In figure 2, the authors show that no one model predicts future performance very well. Shiller's PE10 is the best with and R^2 of 0.43 (ie 43% of the observed variance in stock performance can be explained by that variable). They also list some other variables, like debt/GDP and dividend yield, which have weaker correlations. I would think that the obvious thing to do would be to combine the variables into a simple model to see if the correlation became stronger if you accounted for multiple variables at once.

So I dug out the data and tried it myself. The best model I have come up with (for the years that the paper uses) has an R2 of about 0.7. Surely I can't be the first person to think of this. I realize that some variables will be spurious, but in a model with a lot of variables (mine has four) wouldn't the effect of the spurious variables be diluted out?

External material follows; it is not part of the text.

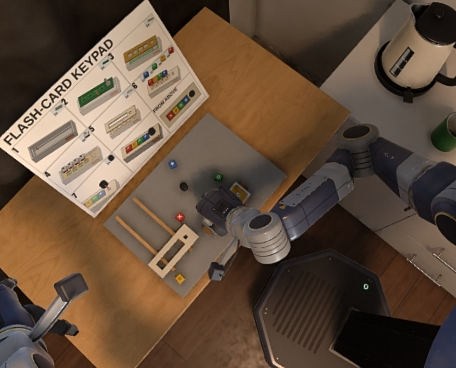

Also, the authors found that there was a positive correlation (R2 = 0.2) between government debt/GDP and future stock returns. This was the opposite of what was expected, and they just dismiss it -- "we would not expect such a correlation to persist." But when I look at the same correlation for the years 1900-1928 (the authors only went back to 1929) the correlation holds with R2=0.58. It seems plausible to me that borrowing money might stimulate the economy in the near future. Why not use this as a predictive factor?

They also include 10-year rainfall as a "reality check" and predict no correlation. When they find a small correlation, they interpret it as spurious. But wouldn't an extended drought be expected to have some effect on the economy?

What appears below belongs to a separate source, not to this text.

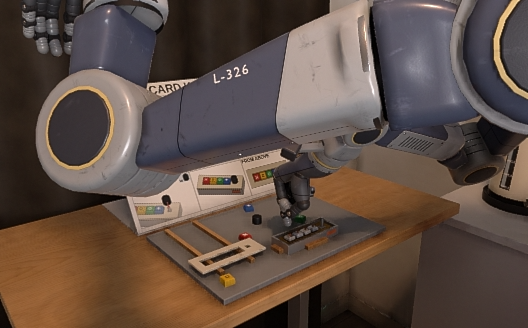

I know you are a scientist so this should be in your wheelhouse.

(1) Recall that the coeff. of determination (r2) is

*not *a model selection tool. Each time you add an independent factor, your r2 will do up, no matter how uncorrelated it is with your dependent variable. By using r2 in this way, you easily run the risk of overfitting.

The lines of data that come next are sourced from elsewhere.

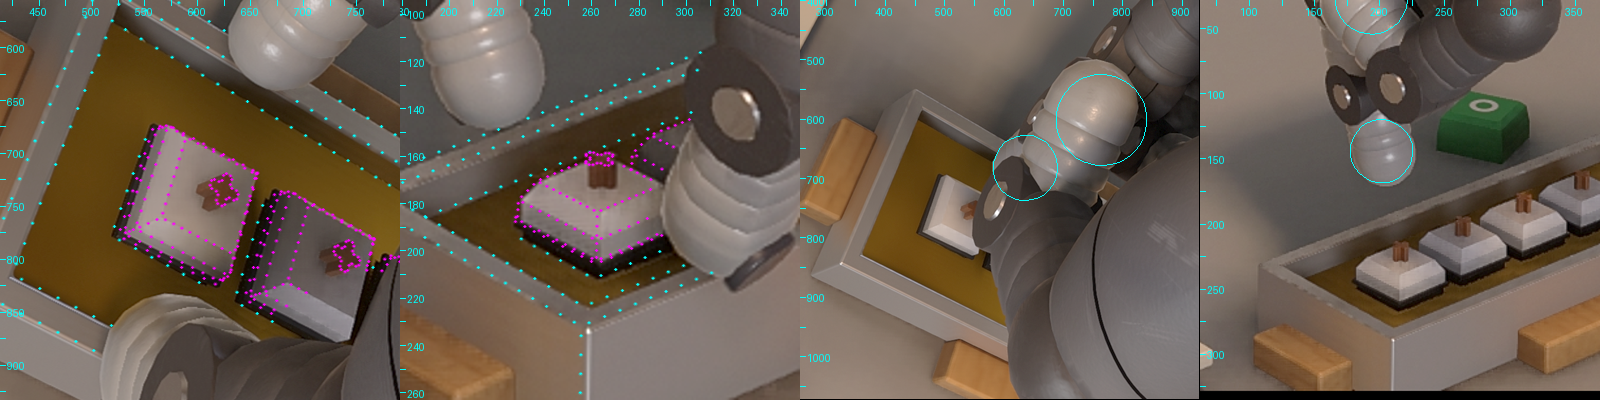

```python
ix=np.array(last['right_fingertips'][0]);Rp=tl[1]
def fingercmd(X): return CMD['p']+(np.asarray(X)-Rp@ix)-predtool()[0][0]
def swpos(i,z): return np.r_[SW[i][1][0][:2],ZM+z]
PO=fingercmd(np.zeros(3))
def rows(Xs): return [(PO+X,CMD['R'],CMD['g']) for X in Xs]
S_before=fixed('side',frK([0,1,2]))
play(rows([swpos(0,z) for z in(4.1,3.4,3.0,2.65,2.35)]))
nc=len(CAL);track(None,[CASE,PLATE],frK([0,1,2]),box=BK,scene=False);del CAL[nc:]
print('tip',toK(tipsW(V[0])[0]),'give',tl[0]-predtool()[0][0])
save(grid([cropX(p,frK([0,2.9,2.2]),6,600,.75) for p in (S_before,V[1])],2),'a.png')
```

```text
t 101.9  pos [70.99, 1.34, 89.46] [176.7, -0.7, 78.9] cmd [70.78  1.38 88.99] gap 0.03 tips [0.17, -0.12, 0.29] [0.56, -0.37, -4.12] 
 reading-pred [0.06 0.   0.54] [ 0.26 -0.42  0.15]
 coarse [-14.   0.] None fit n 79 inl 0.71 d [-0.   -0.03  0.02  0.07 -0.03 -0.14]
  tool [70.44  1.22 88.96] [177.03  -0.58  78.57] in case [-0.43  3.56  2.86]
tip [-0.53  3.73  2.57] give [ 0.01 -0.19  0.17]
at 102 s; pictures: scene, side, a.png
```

(2) If you are adding alot of factors, you should first run a correlation plot to see how certain independent factors co-vary. If you do have cross-correlation then your ordinary least square regression that you did does not produce the 'best, linear unbiased estimator'. You need to either address the cross-correlation with a generalized linear model adding the covariance matrix of your ind. factors.

(3) If you are making OLS models you should at least run an ANOVA ad-hoc to look at the significance of each factor

(4) A more robust investigation of each ind. factor is to use the Lindeman, Merenda, and Gold bootstrapped sequential sums-of-squares.

(5) Consider using a fit statistic that adequately penalizes for adding addtl. factors such as log-liklihood, AIC or BIC.

(6) Consider using an unbiased algorithm of model selection such as All Subsets Regression

(7) Returns are auto-correlated. When you have data taken over time or space you need to consider that observations closer in time or space tend to be more similar than observations taken over larger lag distances. To look at this, simply plot a correlogram of your dataset. For that reason I would scrap your entire approach and consider a time-series analysis.

No offense but this is amateur technical analysis and it leave you without pants once the tide goes out.